What a spectacular building! And a real treat to be invited to give a talk here today as part of the Hackney History Festival. This is the Round Chapel in Lower Clapton, a non-conformist church built in 1871 and able to seat a thousand worshippers. It's such an elegant, and well-maintained, space. The building is no longer used as a Congregational church but is looked after by the Hackney Historic Buildings Trust, which also is responsible for St Augustine's Tower nearby. I was there to talk about my work on the oral history of the New Left. It was such an attentive audience with sharp comments and questions. This was my first talk based on my research on the New Left. And yes, there will be a book - eventually, And whatever you do, find a reason to get down to the Round Chapel for a concert or a performance, and enjoy this glorious 150 year old building.

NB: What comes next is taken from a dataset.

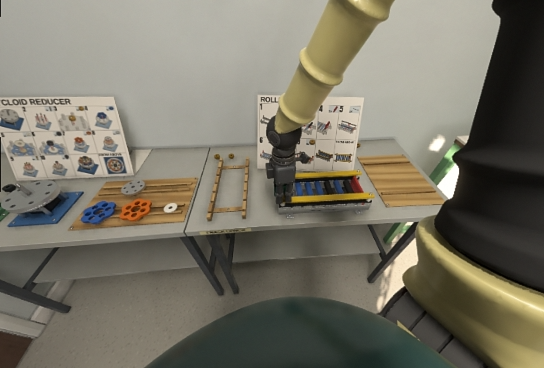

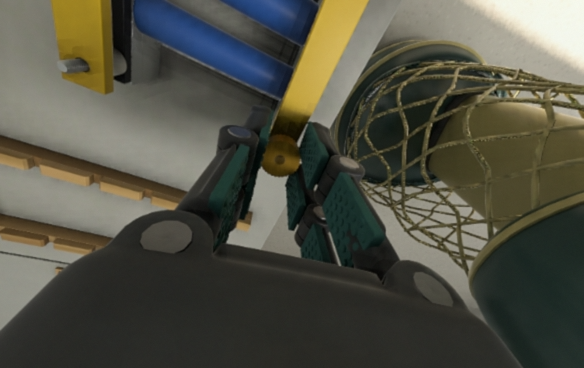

To the Torriano Meeting House this weekend, a small community arts venue on - you've guessed it! - Torriano Avenue in Kentish Town. It's been there for more than forty years: 'anarchist, bohemian, poetic' in the words of one of its admirers. As a belated marking of the anniversary, the meeting house is hosting a project 'It Happened here', devised and implemented principally by Gustavo Dias-Vallejo. Gustavo's the guy in the orange shirt. The speaker is Emily Johns, another key figure in the project. Also featured is Emily's mother, Susan Johns, the mainstay of the Torriano Meeting House ever since it was established in the early 1980s. Here's how Gustavo describes the initiative: 'It Happened Here is a participatory performance project where residents of Kentish Town are invited to recall meaningful events in their lives that happened in specific places in the area. Participants walk together, share their stories, and have their photograph taken: in the image, each person holds a sheet of paper with a sentence that summarizes the story they share with that place.' Torriano is hosting a display of photographs of eleven people who feature in the project and a matching account that combines place and memory. There's an accompanying booklet. Here's one of the picture-cum-photo items: And Emily Johns has designed a map which locates all eleven stories in and around Kentish Town There was a warm feel to the launch evening - nice to see the meeting house serving the local community so effectively. And if you want to catch the exhibition, it's on for four weeks until 24 May.